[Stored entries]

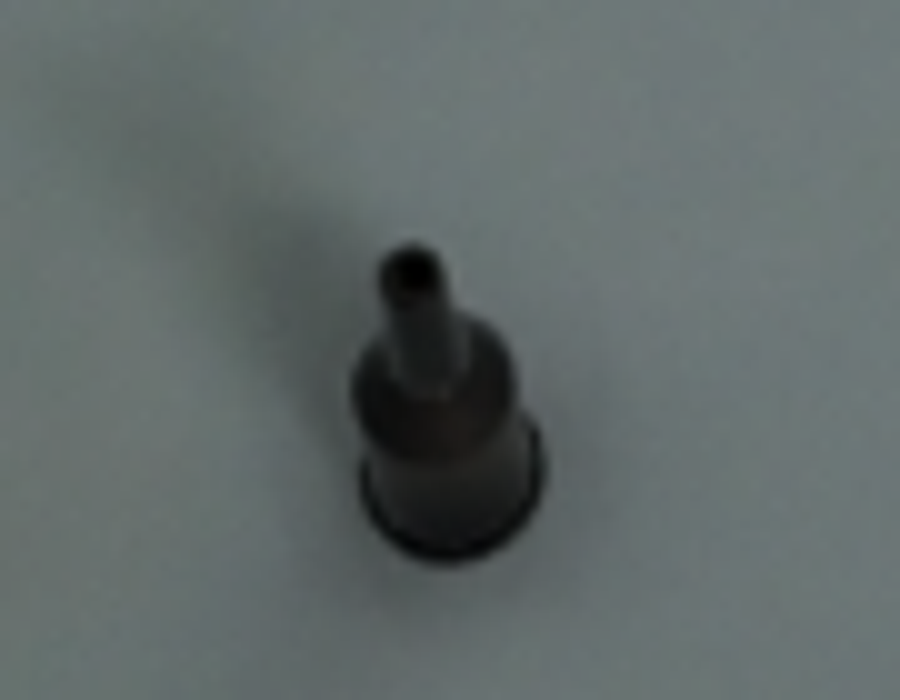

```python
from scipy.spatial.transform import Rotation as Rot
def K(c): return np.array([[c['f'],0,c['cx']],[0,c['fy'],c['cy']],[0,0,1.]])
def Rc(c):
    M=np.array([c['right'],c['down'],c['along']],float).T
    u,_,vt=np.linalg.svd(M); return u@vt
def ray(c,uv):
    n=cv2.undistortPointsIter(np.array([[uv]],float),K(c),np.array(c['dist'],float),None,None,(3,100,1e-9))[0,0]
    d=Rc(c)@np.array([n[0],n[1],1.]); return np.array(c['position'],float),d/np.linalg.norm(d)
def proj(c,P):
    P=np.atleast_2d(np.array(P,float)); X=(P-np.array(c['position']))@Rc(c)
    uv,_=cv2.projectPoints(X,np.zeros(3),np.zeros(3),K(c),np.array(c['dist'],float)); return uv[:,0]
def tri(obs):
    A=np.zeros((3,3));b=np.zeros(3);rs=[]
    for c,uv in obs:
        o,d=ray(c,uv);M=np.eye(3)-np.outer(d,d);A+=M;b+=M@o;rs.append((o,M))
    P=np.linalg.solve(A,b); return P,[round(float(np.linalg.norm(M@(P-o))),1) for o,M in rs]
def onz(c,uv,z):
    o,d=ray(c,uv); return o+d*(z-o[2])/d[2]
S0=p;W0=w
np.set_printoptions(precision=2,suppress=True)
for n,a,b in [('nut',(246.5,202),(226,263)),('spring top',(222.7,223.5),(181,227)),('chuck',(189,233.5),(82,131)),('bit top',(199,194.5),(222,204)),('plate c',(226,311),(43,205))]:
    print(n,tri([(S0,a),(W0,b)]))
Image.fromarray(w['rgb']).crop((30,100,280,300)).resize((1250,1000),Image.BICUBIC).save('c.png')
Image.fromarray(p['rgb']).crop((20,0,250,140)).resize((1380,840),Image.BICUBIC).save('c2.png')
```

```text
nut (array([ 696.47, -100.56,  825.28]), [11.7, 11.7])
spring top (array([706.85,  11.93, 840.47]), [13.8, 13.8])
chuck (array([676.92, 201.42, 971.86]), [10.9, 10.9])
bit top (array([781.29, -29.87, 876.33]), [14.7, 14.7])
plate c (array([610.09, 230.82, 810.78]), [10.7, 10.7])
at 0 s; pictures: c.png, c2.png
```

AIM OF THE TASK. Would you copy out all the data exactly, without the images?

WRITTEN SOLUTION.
```python
from scipy.spatial.transform import Rotation as Rot
def K(c): return np.array([[c['f'],0,c['cx']],[0,c['fy'],c['cy']],[0,0,1.]])
def Rc(c):
    M=np.array([c['right'],c['down'],c['along']],float).T
    u,_,vt=np.linalg.svd(M); return u@vt
def ray(c,uv):
    n=cv2.undistortPointsIter(np.array([[uv]],float),K(c),np.array(c['dist'],float),None,None,(3,100,1e-9))[0,0]
    d=Rc(c)@np.array([n[0],n[1],1.]); return np.array(c['position'],float),d/np.linalg.norm(d)
def proj(c,P):
    P=np.atleast_2d(np.array(P,float)); X=(P-np.array(c['position']))@Rc(c)
    uv,_=cv2.projectPoints(X,np.zeros(3),np.zeros(3),K(c),np.array(c['dist'],float)); return uv[:,0]
def tri(obs):
    A=np.zeros((3,3));b=np.zeros(3);rs=[]
    for c,uv in obs:
        o,d=ray(c,uv);M=np.eye(3)-np.outer(d,d);A+=M;b+=M@o;rs.append((o,M))
    P=np.linalg.solve(A,b); return P,[round(float(np.linalg.norm(M@(P-o))),1) for o,M in rs]
def onz(c,uv,z):
    o,d=ray(c,uv); return o+d*(z-o[2])/d[2]
S0=p;W0=w
np.set_printoptions(precision=2,suppress=True)
for n,a,b in [('nut',(246.5,202),(226,263)),('spring top',(222.7,223.5),(181,227)),('chuck',(189,233.5),(82,131)),('bit top',(199,194.5),(222,204)),('plate c',(226,311),(43,205))]:
    print(n,tri([(S0,a),(W0,b)]))
Image.fromarray(w['rgb']).crop((30,100,280,300)).resize((1250,1000),Image.BICUBIC).save('c.png')
Image.fromarray(p['rgb']).crop((20,0,250,140)).resize((1380,840),Image.BICUBIC).save('c2.png')
```

```text
nut (array([ 696.47, -100.56,  825.28]), [11.7, 11.7])
spring top (array([706.85,  11.93, 840.47]), [13.8, 13.8])
chuck (array([676.92, 201.42, 971.86]), [10.9, 10.9])
bit top (array([781.29, -29.87, 876.33]), [14.7, 14.7])
plate c (array([610.09, 230.82, 810.78]), [10.7, 10.7])
at 0 s; pictures: c.png, c2.png
```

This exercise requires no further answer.